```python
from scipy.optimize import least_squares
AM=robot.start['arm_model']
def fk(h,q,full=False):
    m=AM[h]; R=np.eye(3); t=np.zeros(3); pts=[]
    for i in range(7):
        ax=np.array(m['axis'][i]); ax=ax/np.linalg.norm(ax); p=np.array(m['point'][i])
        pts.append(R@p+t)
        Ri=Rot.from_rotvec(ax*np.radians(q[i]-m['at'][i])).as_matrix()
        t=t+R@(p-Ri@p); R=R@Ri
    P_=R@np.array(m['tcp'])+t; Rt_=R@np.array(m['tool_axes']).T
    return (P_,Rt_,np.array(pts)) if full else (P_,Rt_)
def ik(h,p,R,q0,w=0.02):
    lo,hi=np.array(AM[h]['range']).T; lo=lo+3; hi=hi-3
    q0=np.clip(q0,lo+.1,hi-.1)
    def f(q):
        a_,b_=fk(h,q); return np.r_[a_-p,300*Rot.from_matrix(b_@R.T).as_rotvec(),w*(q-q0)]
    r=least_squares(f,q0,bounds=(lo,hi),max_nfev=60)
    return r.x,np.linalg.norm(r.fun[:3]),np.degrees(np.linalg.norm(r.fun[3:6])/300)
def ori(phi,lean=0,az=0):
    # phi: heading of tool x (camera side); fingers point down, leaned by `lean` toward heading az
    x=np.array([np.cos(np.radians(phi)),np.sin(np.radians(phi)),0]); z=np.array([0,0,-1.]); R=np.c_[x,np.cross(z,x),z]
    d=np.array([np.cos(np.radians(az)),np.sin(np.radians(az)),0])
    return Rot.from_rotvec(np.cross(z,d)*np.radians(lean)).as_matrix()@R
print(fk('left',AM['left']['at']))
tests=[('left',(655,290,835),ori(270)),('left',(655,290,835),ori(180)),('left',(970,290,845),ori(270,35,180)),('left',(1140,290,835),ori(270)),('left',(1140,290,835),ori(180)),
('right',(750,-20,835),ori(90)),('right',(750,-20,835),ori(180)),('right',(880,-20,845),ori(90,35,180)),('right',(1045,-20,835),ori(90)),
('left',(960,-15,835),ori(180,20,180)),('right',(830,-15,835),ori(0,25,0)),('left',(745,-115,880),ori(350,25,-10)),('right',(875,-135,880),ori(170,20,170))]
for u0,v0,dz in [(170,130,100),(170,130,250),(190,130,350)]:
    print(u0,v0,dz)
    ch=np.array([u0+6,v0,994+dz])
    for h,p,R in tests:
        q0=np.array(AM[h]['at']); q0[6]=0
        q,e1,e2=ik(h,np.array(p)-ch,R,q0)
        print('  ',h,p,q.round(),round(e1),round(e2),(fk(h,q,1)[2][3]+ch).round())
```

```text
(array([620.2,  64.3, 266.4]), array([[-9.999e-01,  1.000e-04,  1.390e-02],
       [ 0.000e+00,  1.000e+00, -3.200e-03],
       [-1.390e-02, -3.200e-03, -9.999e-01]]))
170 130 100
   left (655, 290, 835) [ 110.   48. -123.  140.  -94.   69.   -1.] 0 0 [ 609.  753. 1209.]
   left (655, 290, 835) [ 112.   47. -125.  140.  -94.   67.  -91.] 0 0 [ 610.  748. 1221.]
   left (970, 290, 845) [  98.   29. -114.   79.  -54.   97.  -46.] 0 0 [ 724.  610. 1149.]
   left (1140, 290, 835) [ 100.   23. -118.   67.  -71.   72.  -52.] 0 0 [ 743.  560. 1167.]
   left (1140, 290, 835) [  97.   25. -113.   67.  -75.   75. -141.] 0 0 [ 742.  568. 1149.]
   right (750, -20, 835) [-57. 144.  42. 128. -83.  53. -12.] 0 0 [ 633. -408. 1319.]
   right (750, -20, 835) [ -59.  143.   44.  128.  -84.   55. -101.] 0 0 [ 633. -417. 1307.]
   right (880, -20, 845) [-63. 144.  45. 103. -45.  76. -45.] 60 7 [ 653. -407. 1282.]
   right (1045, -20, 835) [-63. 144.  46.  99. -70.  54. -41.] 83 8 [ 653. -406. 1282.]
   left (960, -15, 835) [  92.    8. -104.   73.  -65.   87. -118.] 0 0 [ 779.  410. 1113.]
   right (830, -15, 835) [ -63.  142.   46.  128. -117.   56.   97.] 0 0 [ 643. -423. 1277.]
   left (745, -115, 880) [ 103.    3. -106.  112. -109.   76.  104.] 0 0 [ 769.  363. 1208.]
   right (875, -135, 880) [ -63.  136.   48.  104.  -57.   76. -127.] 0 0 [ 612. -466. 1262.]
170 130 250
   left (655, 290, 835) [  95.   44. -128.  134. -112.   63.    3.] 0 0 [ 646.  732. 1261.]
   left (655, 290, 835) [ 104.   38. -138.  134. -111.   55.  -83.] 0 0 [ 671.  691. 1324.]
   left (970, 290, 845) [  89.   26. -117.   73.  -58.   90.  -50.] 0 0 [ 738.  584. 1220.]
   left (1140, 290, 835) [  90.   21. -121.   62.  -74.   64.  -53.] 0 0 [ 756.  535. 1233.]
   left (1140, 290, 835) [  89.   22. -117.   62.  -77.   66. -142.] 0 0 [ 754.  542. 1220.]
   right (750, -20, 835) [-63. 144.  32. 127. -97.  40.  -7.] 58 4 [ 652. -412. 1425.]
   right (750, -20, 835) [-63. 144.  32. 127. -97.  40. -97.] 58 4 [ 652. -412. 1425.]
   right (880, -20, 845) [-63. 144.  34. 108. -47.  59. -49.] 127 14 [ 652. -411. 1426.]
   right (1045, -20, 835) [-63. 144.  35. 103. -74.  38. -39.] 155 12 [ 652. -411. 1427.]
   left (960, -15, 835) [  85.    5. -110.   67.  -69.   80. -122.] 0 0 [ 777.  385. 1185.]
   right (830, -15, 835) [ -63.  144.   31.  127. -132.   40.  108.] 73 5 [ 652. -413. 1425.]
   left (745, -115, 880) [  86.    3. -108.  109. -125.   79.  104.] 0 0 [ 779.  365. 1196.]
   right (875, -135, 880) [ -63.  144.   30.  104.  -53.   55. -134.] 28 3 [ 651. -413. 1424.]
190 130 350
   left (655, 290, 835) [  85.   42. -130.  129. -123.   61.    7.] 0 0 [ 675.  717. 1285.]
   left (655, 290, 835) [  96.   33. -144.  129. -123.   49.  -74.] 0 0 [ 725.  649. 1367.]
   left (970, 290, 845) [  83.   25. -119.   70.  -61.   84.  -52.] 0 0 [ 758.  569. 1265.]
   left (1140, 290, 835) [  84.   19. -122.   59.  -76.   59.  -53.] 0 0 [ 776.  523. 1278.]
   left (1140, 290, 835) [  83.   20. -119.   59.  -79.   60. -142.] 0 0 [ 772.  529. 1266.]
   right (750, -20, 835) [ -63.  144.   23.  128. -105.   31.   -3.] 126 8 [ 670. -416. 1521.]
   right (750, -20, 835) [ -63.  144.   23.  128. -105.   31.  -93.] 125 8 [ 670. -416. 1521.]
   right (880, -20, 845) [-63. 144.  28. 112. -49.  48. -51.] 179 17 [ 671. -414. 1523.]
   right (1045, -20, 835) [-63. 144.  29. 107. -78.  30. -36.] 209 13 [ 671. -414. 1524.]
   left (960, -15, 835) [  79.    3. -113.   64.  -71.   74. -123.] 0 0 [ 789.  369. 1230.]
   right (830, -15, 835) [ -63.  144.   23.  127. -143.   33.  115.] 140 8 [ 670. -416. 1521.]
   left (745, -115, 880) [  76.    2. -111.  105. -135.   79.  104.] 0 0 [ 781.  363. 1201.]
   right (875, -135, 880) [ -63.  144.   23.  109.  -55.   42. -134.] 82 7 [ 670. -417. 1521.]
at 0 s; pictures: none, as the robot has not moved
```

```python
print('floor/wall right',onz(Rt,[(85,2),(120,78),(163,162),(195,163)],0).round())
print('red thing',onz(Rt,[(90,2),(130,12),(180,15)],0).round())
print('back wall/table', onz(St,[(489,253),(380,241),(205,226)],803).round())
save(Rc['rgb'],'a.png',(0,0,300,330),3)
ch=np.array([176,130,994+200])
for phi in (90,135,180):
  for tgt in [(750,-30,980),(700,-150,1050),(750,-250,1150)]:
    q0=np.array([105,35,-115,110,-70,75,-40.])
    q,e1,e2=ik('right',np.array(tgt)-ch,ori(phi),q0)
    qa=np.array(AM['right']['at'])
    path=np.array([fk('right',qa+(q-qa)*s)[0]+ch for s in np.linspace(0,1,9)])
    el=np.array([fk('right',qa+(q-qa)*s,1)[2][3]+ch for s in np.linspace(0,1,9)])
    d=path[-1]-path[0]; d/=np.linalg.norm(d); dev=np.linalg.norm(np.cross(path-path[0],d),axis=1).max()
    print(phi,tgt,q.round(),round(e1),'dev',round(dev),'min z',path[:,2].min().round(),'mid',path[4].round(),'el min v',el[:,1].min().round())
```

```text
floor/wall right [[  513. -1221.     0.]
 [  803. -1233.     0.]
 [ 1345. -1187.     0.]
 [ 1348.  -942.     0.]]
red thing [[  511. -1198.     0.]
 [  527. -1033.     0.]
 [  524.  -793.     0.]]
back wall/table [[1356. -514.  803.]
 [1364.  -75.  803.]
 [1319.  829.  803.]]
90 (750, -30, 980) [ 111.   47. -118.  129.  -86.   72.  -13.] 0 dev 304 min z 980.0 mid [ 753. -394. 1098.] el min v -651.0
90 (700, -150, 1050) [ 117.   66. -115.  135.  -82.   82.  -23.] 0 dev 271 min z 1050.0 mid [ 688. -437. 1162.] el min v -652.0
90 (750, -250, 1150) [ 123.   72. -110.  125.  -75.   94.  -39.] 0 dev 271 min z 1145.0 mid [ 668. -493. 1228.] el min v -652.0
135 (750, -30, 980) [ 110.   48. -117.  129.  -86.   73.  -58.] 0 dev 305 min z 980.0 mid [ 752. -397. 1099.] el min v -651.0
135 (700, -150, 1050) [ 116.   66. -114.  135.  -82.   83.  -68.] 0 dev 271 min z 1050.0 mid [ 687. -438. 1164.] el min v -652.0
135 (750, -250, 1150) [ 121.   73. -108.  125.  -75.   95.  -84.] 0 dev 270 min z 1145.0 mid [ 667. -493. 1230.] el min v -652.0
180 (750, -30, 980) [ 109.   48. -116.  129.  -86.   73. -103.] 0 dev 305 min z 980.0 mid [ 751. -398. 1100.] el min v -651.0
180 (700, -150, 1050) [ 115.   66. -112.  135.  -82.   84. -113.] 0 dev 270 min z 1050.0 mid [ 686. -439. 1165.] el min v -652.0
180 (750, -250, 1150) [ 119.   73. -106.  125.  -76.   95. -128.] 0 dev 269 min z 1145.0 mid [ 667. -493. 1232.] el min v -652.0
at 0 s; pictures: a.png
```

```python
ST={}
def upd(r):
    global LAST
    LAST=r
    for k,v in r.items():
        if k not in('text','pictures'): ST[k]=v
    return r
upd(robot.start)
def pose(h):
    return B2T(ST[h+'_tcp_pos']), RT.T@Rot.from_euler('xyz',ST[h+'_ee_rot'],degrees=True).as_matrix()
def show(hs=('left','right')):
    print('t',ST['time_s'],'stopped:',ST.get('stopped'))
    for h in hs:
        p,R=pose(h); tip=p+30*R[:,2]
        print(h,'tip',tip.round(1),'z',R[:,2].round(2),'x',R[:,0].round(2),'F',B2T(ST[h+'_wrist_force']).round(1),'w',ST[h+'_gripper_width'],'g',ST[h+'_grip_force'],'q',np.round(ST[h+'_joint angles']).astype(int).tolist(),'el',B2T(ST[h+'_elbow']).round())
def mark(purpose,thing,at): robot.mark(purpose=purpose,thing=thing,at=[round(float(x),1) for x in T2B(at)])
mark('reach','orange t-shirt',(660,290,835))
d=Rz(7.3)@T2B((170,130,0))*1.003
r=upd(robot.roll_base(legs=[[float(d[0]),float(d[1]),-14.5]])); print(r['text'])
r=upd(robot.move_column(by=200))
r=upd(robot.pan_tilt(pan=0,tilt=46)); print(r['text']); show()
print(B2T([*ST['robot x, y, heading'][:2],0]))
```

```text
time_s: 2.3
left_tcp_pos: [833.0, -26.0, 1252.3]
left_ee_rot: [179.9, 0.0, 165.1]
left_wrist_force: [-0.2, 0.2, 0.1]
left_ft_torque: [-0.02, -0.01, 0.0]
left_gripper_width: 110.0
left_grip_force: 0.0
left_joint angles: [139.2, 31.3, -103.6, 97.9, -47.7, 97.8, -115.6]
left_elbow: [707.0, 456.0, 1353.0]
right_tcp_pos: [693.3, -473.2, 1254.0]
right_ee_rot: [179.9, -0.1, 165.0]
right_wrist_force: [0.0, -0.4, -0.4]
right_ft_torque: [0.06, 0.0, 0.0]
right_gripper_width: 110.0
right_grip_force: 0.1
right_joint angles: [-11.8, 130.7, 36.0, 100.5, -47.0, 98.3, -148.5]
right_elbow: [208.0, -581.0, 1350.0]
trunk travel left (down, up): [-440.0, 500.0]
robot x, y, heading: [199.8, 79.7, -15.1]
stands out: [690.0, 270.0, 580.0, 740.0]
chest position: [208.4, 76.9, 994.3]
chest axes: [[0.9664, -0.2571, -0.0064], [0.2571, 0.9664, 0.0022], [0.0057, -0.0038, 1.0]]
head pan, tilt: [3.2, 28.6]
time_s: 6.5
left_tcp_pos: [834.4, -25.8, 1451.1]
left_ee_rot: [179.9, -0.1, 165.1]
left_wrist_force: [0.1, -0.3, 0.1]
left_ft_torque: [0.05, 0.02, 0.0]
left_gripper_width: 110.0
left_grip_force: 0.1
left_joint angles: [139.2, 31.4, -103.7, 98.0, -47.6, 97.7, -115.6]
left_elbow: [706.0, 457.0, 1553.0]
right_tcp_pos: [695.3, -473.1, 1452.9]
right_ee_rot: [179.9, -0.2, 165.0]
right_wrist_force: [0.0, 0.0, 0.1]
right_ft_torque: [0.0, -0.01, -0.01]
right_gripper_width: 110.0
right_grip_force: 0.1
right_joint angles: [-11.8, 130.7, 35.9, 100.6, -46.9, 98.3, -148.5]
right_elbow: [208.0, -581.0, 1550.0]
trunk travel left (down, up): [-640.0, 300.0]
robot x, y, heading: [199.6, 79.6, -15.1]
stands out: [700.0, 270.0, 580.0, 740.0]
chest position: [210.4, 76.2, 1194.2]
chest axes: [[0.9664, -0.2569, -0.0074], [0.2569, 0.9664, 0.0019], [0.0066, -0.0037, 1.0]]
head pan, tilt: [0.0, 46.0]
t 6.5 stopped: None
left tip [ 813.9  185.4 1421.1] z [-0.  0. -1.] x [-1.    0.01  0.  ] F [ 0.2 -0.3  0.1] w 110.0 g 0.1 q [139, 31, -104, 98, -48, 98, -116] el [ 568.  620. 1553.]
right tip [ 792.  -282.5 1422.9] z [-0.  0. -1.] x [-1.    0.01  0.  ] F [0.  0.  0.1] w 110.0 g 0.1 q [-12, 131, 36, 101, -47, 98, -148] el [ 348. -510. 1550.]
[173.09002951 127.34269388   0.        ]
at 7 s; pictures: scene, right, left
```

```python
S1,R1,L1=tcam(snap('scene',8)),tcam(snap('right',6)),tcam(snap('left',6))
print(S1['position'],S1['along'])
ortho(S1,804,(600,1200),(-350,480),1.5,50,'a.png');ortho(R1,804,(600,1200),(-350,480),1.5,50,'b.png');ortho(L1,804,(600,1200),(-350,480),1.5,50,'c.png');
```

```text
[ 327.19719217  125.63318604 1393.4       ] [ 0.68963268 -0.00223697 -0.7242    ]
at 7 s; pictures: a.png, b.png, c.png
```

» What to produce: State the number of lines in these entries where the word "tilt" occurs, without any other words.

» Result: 3